I always give the example of my daughters as my understanding of the difference between people as projects verses truly loving people.  I never see my 5 daughters as a project, or as people I am trying to “turn into Christians”.  I simply love my girls and as a reflection of that love I desire the best for them, and the best I could hope for them is that they will come to know and to walk intimately with Christ.

It is that kind of love I have had to learn to develop for my neighbours and friends.  To do this means to walk in true community with people, and to walk life with them.  We need to be planted among the people and we need to allow our roots to go deep.  We need to take up residence among the people that God has planted us.

This is what the Lord Almighty, the God of Israel, says to all those I carried into exile from Jerusalem to Babylon: “Build houses and settle down; plant gardens and eat what they produce. Marry
and have sons and daughters; find wives for your sons and give your
daughters in marriage, so that they too may have sons and daughters.
Increase in number there; do not decrease. Also, seek the peace and prosperity of the city to which I have carried you into exile. Pray to the Lord for it, because if it prospers, you too will prosper.”   Jeremiah 29:4-8

The Joy Of Life Together–The Spiritual Act of Community

I have been reminded over these last few months of the joy of doing life together.  I often struggle to make time for community.  I struggle for two primary reasons.  The first is due to the fact that life is very busy and it is just difficult to find time to be with others or to have people in our home.  The second reason is that I am introverted by nature.

Through the years it has been my introversion that has kept me from enjoying community, but over time I have learned to appreciate the need for others in my life.   A few days ago we enjoyed the fun of having our Community Group meeting in our home and sharing a meal together.  We were spread across the house eating, but over time all of the adults ended up around the table in the dinning room.  We simply all wanted to be in the same room together.  What a joy this was.
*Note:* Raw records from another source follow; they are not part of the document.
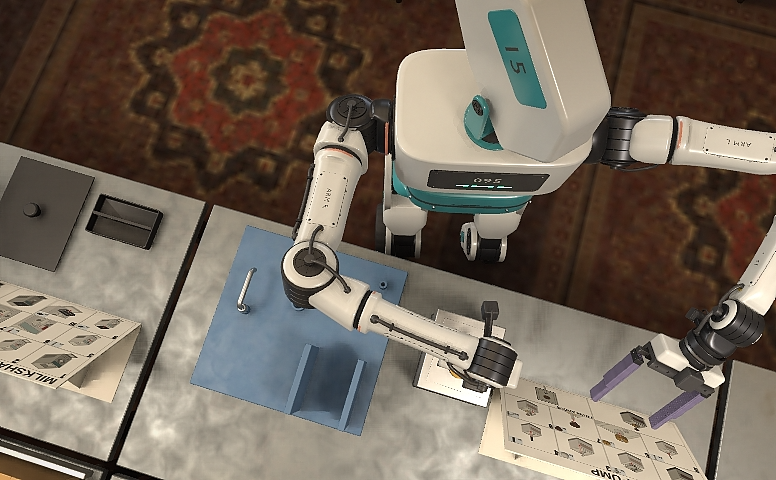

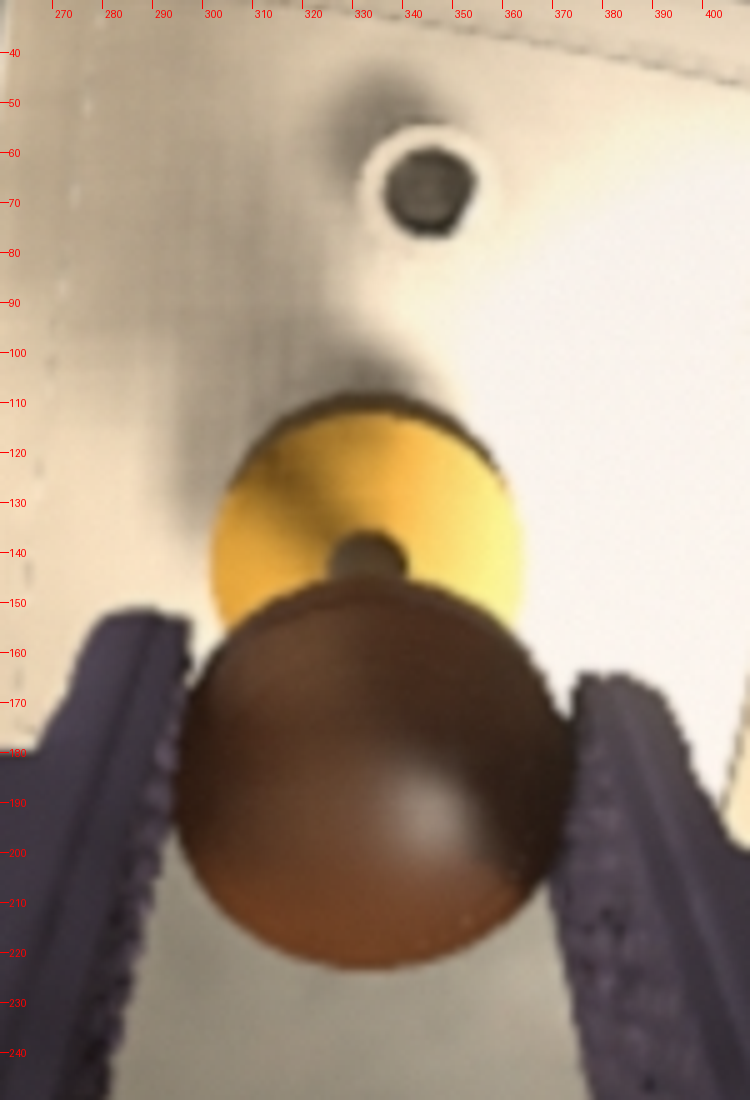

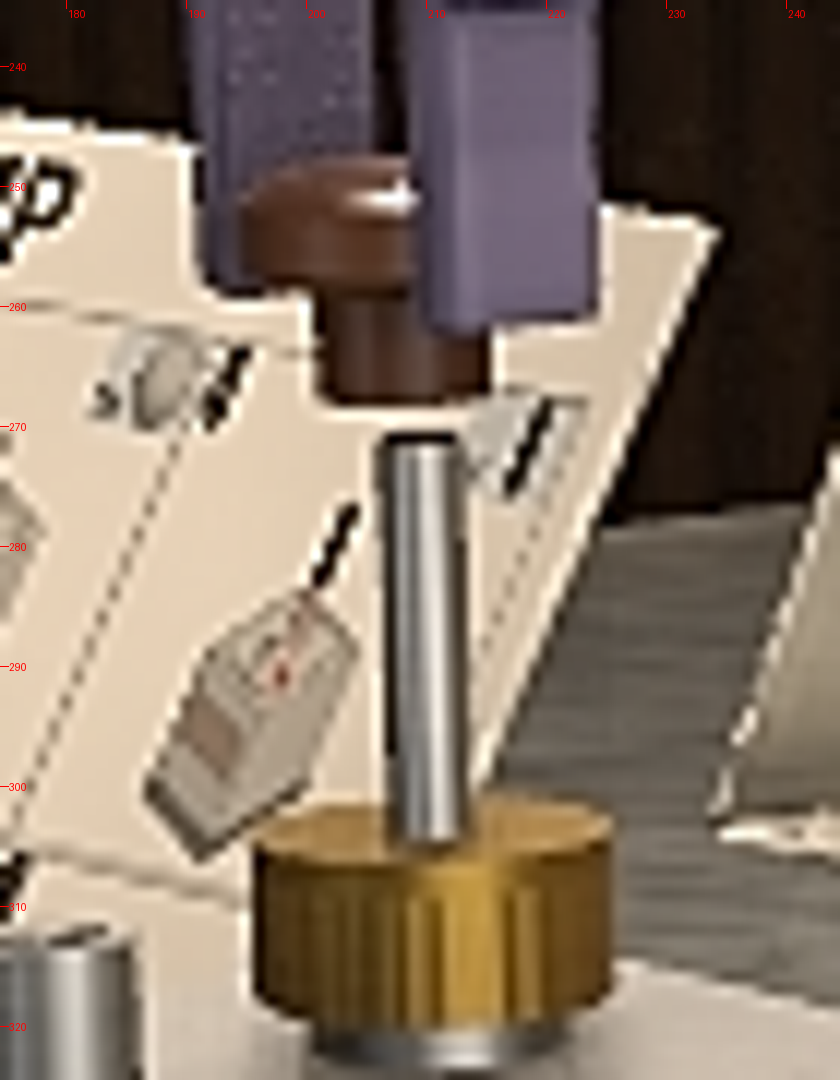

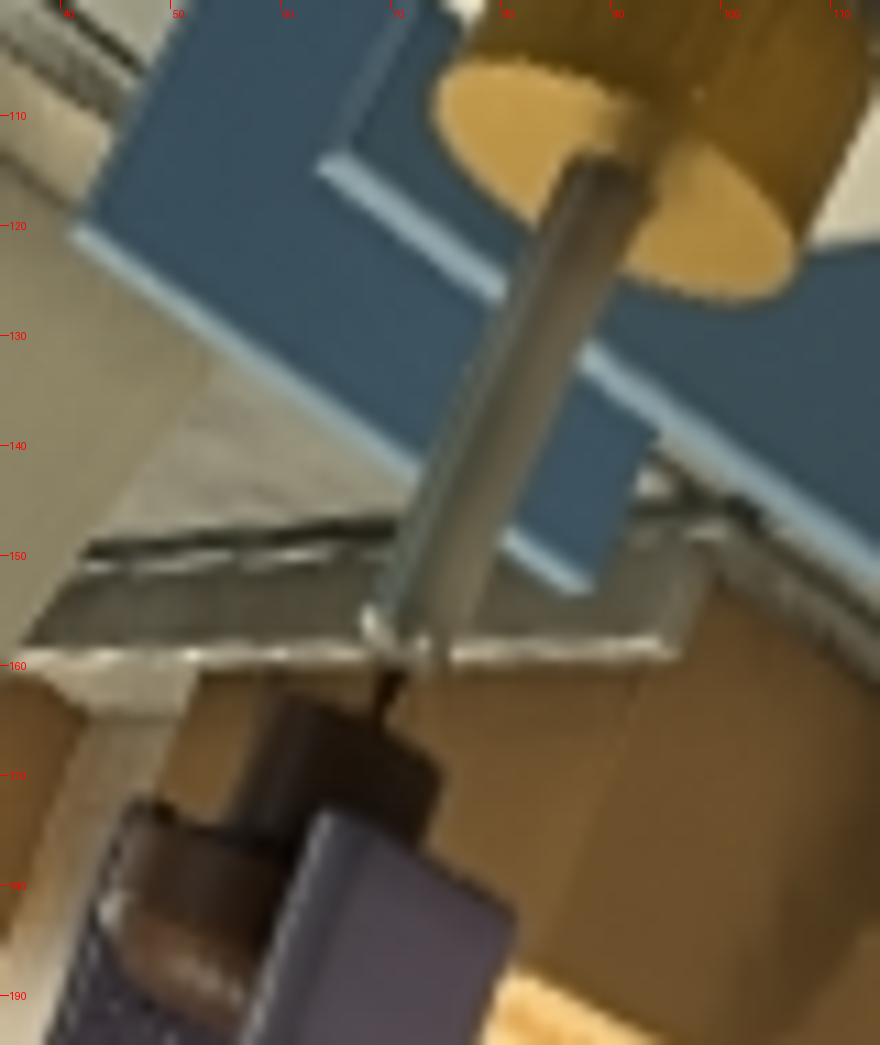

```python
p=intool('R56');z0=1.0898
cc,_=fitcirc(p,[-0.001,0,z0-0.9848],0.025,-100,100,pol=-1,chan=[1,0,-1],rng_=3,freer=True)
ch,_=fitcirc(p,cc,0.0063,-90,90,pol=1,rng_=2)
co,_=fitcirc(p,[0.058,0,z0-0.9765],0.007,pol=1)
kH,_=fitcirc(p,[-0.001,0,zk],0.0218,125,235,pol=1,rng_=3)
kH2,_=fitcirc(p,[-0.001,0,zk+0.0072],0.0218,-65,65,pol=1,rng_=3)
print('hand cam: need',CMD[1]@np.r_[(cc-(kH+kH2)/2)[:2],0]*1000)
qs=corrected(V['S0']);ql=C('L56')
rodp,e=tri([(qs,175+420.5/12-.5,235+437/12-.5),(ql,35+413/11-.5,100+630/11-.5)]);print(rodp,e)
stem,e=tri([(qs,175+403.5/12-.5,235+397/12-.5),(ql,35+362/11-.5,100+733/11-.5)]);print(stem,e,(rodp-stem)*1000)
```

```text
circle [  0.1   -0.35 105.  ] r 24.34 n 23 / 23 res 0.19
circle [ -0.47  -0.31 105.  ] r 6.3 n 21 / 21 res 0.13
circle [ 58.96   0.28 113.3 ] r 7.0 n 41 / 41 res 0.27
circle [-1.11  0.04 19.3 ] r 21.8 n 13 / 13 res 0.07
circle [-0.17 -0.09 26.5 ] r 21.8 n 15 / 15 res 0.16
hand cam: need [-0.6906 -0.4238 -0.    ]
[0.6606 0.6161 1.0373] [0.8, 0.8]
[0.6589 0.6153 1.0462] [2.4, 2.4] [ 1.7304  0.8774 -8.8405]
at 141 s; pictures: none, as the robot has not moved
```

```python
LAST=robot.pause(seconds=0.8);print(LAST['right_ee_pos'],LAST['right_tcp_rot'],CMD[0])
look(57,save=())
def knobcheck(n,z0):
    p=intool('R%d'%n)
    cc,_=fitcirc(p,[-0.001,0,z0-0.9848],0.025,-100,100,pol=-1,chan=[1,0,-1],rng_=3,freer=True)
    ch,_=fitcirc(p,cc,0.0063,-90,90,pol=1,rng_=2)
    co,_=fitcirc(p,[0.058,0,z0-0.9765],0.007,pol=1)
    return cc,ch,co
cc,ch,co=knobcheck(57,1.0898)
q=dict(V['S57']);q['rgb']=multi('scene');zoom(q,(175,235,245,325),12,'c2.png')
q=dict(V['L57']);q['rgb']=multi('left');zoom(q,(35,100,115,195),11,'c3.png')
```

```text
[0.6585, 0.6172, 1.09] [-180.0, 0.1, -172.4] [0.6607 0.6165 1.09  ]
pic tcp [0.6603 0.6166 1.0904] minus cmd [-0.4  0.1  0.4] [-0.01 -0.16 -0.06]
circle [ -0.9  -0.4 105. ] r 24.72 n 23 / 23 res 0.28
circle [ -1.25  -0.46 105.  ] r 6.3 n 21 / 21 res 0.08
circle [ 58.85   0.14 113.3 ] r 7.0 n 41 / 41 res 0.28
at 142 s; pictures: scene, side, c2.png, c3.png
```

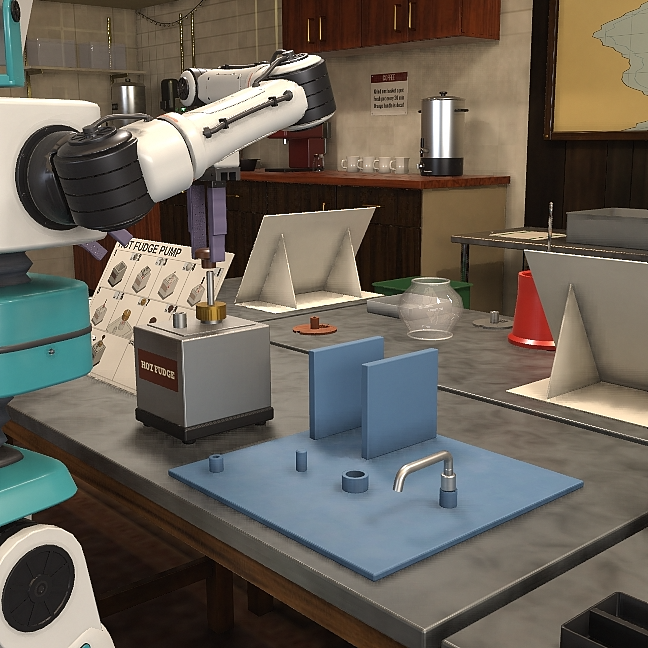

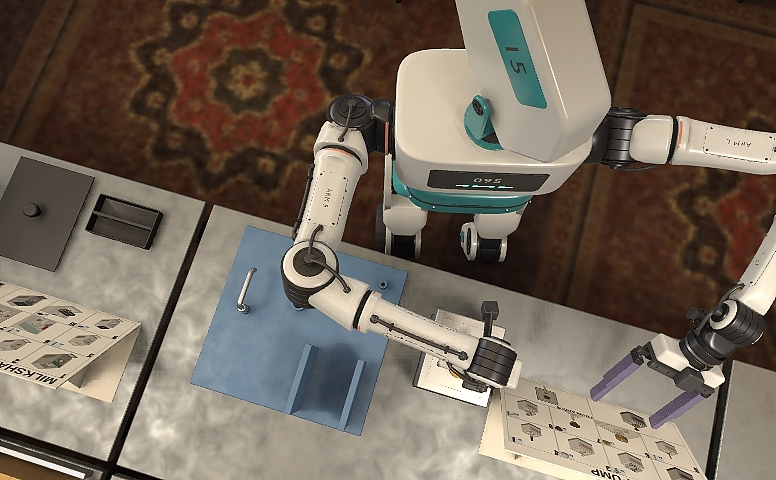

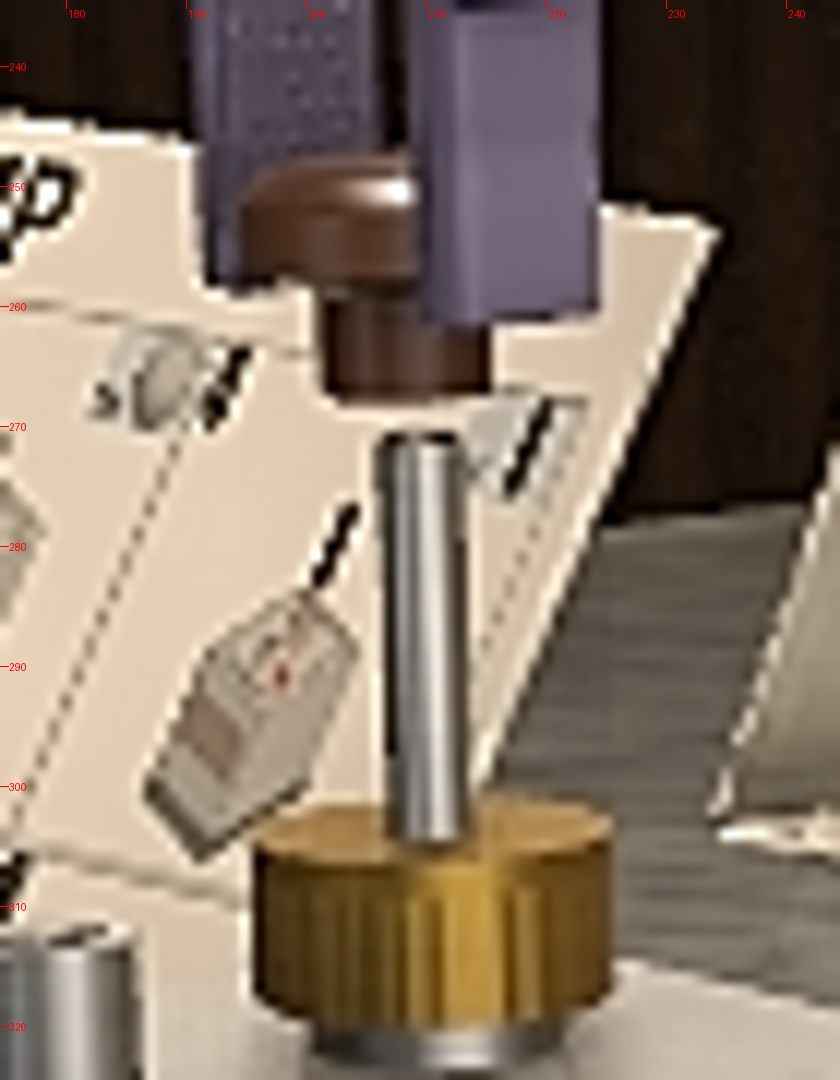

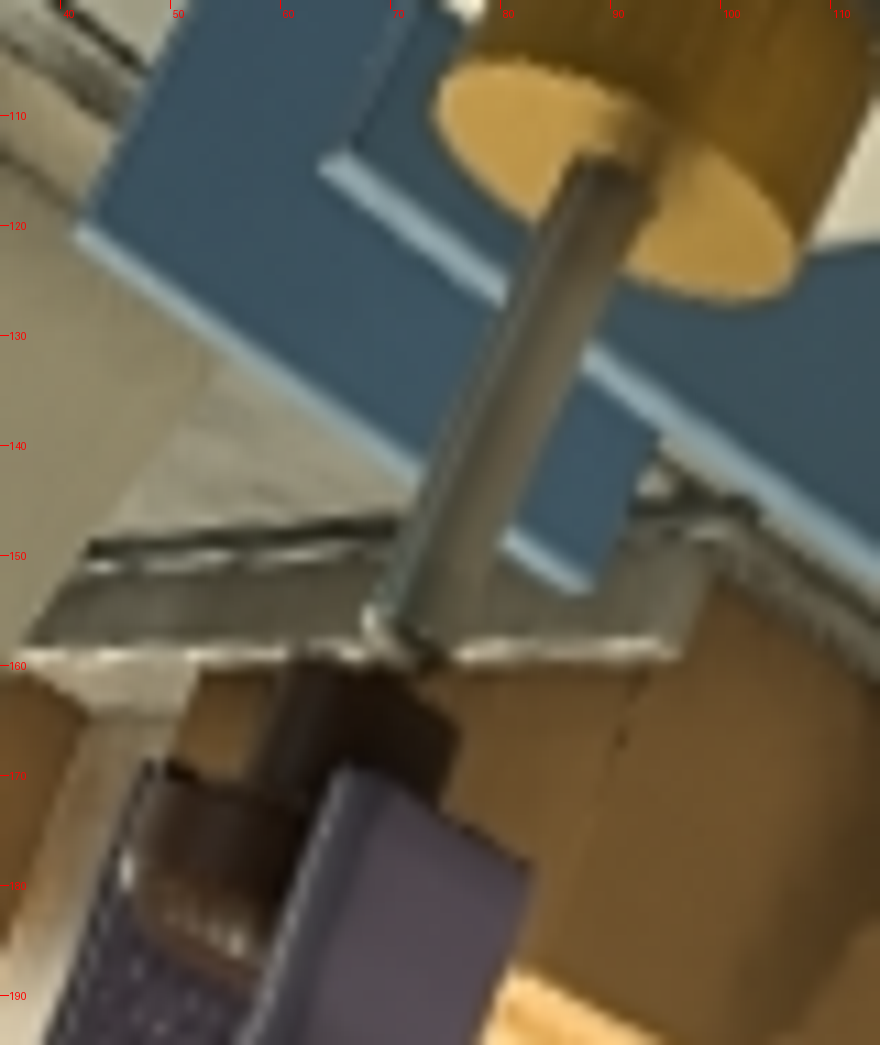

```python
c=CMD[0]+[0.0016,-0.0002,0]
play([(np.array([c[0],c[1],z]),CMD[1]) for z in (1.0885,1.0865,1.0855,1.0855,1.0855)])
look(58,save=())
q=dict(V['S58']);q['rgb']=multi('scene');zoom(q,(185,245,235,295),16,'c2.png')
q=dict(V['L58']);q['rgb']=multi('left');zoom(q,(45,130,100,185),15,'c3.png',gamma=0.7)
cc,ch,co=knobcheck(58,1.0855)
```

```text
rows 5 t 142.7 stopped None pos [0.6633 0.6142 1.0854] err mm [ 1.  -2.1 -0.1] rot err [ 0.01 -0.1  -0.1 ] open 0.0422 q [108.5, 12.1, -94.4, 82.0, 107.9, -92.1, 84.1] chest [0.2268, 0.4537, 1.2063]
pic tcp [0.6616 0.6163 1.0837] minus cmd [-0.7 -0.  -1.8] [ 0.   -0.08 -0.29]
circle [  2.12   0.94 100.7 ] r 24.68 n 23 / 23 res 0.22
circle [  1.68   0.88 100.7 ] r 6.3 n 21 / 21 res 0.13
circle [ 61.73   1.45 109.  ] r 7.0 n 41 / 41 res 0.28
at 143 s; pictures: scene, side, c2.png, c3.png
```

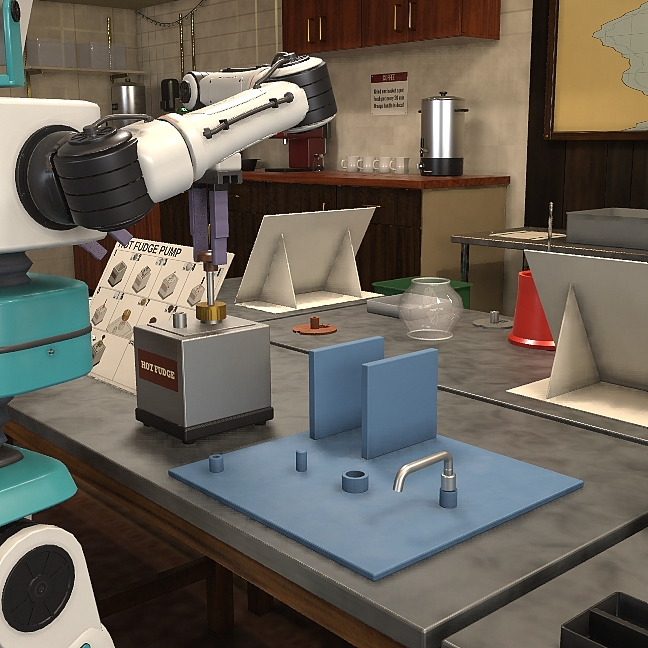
It is easy to over strive to make time together spiritual and miss the idea that just being together in community and sharing life together is in itself a spiritual act.  Trust me, being together is not enough.  We need to pray for one another and encourage each other in the Word.  We need to pull each other along toward Christ, but we must not miss the fact that the Lord has created community not as a structure but a spiritual act.

Now I do not fight my introversion as much as I fight the busyness of life to make sure that I do not miss out on the privilege of experiencing the spiritual gift of community.